On Global Existence of Solutions of the Neumann Problem for Spherically Symmetric Nonlinear Viscoelasticity in a Ball

1Institute of Mathematics and Cryptology, Cybernetics Faculty, Military University of Technology, Kaliskiego 2, 00-908 Warsaw, Poland
2Institute of Mathematics, Polish Academy of Sciences, Śniadeckich 8, 00-956 Warsaw, Poland

Received 21 November 2012; Accepted 20 December 2012

Academic Editors: G. Akrivis, L. Wang, and C. Zhu

Copyright © 2013 Jerzy A. Gawinecki and Wojciech M. Zajączkowski.

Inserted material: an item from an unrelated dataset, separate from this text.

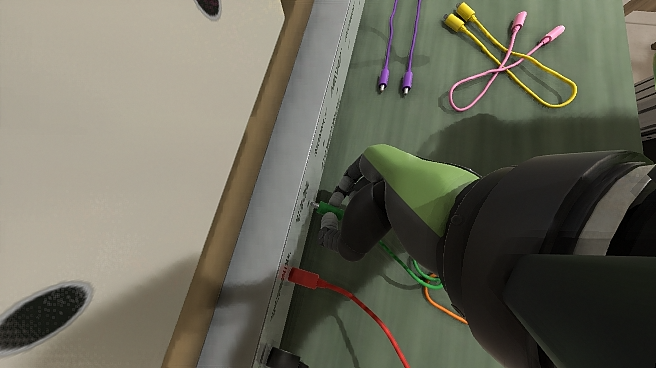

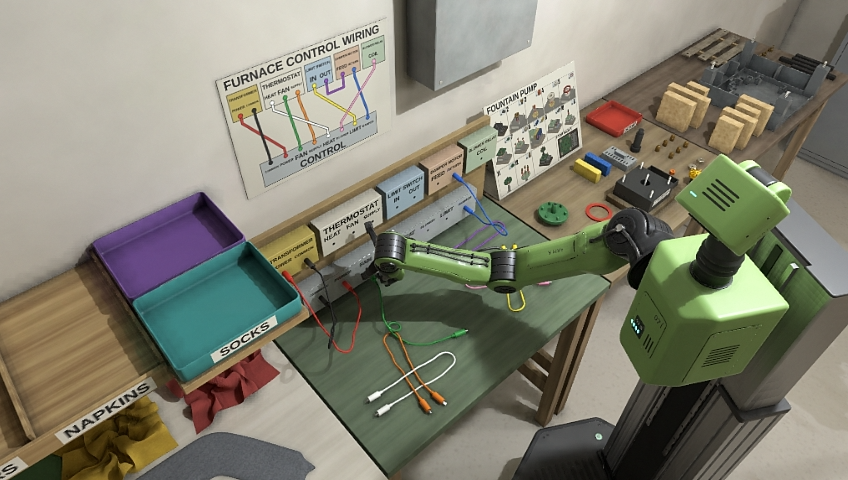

This is an open access article distributed under the Creative Commons Attribution License, which permits unrestricted use, distribution, and reproduction in any medium, provided the original work is properly cited.

Abstract

We examine spherically symmetric solutions to the viscoelasticity system in a ball with the Neumann boundary conditions. Imposing some growth restrictions on the nonlinear part of the stress tensor, we prove the existence of global regular solutions for large data in the weighted Sobolev spaces, where the weight is a power function of the distance to the centre of the ball. First, we prove a global a priori estimate. Then existence is proved by the method of successive approximations and appropriate time extension.